Cada sentencia es pronunciada por hombre cualquier,
Ya sea en un caso civil o penal,
Ciertamente, los jueces desean comprender primero
La fuente de ese problema sobre la que colocan el juicio.
Siendo esto cierto, un juez en esta posición
Otorgaría a ambas partes un examen
Una audiencia igualitaria y por esta audición,
Base su decisión ya sea correcta o incorrecta, en la investigación.

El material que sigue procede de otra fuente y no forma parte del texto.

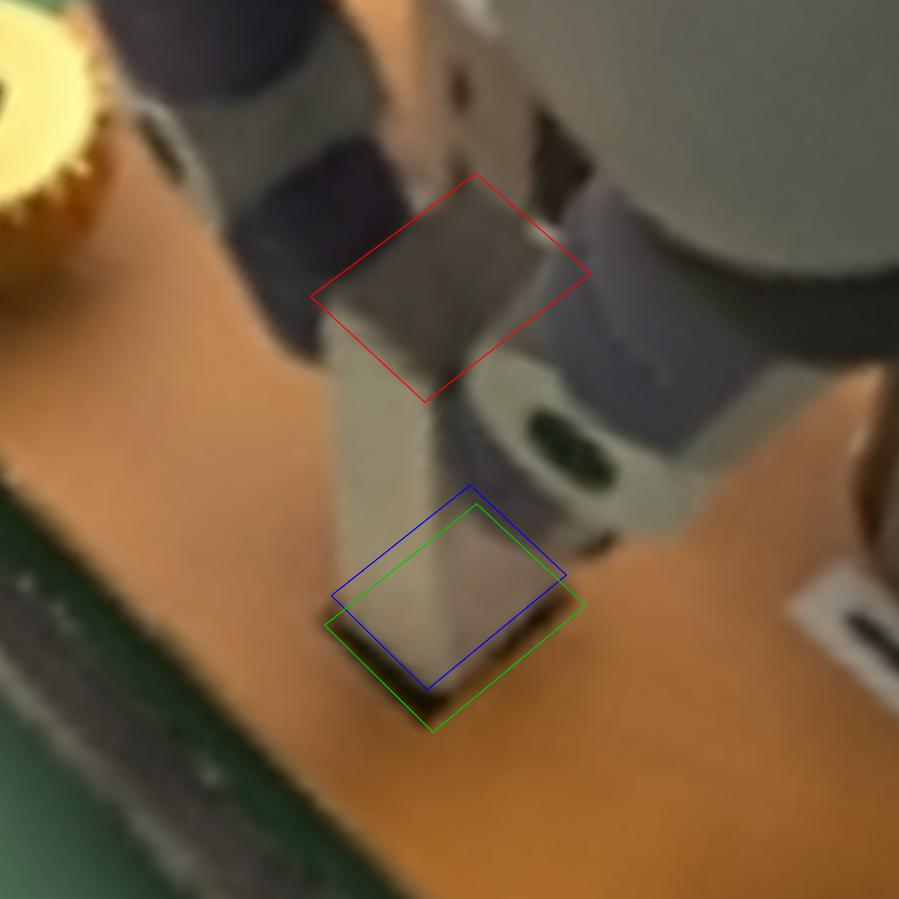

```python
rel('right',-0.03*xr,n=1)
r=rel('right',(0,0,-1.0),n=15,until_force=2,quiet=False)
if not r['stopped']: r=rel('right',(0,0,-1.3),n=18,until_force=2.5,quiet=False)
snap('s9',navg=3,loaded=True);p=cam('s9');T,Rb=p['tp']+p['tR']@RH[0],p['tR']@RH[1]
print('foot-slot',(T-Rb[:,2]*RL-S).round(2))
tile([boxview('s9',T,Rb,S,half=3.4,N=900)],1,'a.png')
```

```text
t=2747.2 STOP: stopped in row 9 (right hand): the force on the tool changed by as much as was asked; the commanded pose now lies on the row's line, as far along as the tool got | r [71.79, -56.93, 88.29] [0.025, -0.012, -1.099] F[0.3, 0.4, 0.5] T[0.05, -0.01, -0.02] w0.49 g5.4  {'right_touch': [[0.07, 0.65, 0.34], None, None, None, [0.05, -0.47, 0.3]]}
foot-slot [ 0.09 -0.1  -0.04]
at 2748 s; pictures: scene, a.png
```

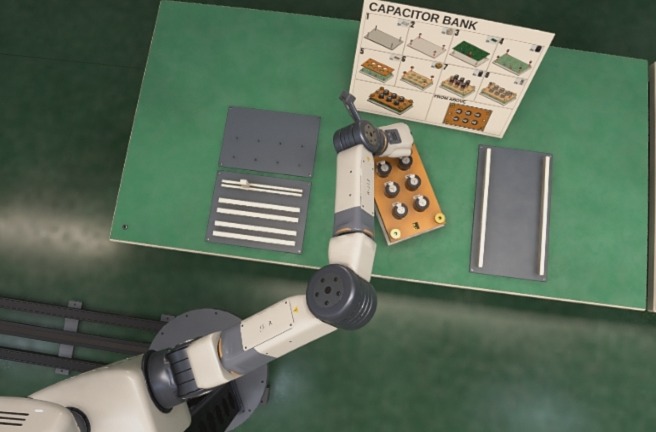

Nosotros, pues, Su Majestad, como náufragos
Prohibido por nuestros enemigos incluso hablar en público,
Llamamos a la abundante bondad que los hombres alaban
En ti, y audiencia privada ruego.
Cuando vosotros, que sois jueces, juzguéis según la inclinación de la carne:
Con prejuicio, seguramente se te niega la sabiduría.
Sólo de una manera podemos todos encontrar la verdadera justicia:
Que consideres nuestra propia confesión cada vez que lo decidas.
Porque de cierto verás de esta manera
Esa condenación injusta a menudo ha caído sobre hombres como nosotros.
De los creyentes que habitan en los Países Bajos,
Quienes desean vivir de acuerdo a la Reforma de
El Evangelio de nuestro Señor Jesucristo,
Al invencible Rey Felipe, su Señor gobernante:

Si se nos concediera, oh piadosísimo Señor, presentarnos ante Vuestra Majestad, para demostrar nuestra inocencia sobre los delitos que se nos imputan y demostrar la rectitud de nuestra causa, no buscaríamos este medio secreto para daros a conocer los amargos lamentos de vuestro pueblo mediante una petición silenciosa o una confesión escrita. Lo hacemos de esta manera solo porque nuestros enemigos han llenado sus oídos con tantas denuncias e informes falsos que no solo se nos impidió presentarnos personalmente ante su rostro, sino que también nos expulsaron de sus tierras, nos asesinaron y quemaron en todo lugar. que fuesemos encontrados. Por lo menos, misericordioso Señor, concédenos en el nombre de Dios, el privilegio de que ningún hombre pueda negar ni siquiera a las bestias, a saber, permitir que nuestros gritos de queja lleguen a tus oídos como de lejos; para que, habiéndonos oído Vuestra Majestad, nos juzgare culpables, se multipliquen entonces los fuegos en número, y se multipliquen las penas y tormentos en vuestro reino. Por el contrario, si nuestra inocencia te es revelada, que nuestra inocencia sea reconocida como un apoyo y un refugio contra la violencia de nuestros enemigos.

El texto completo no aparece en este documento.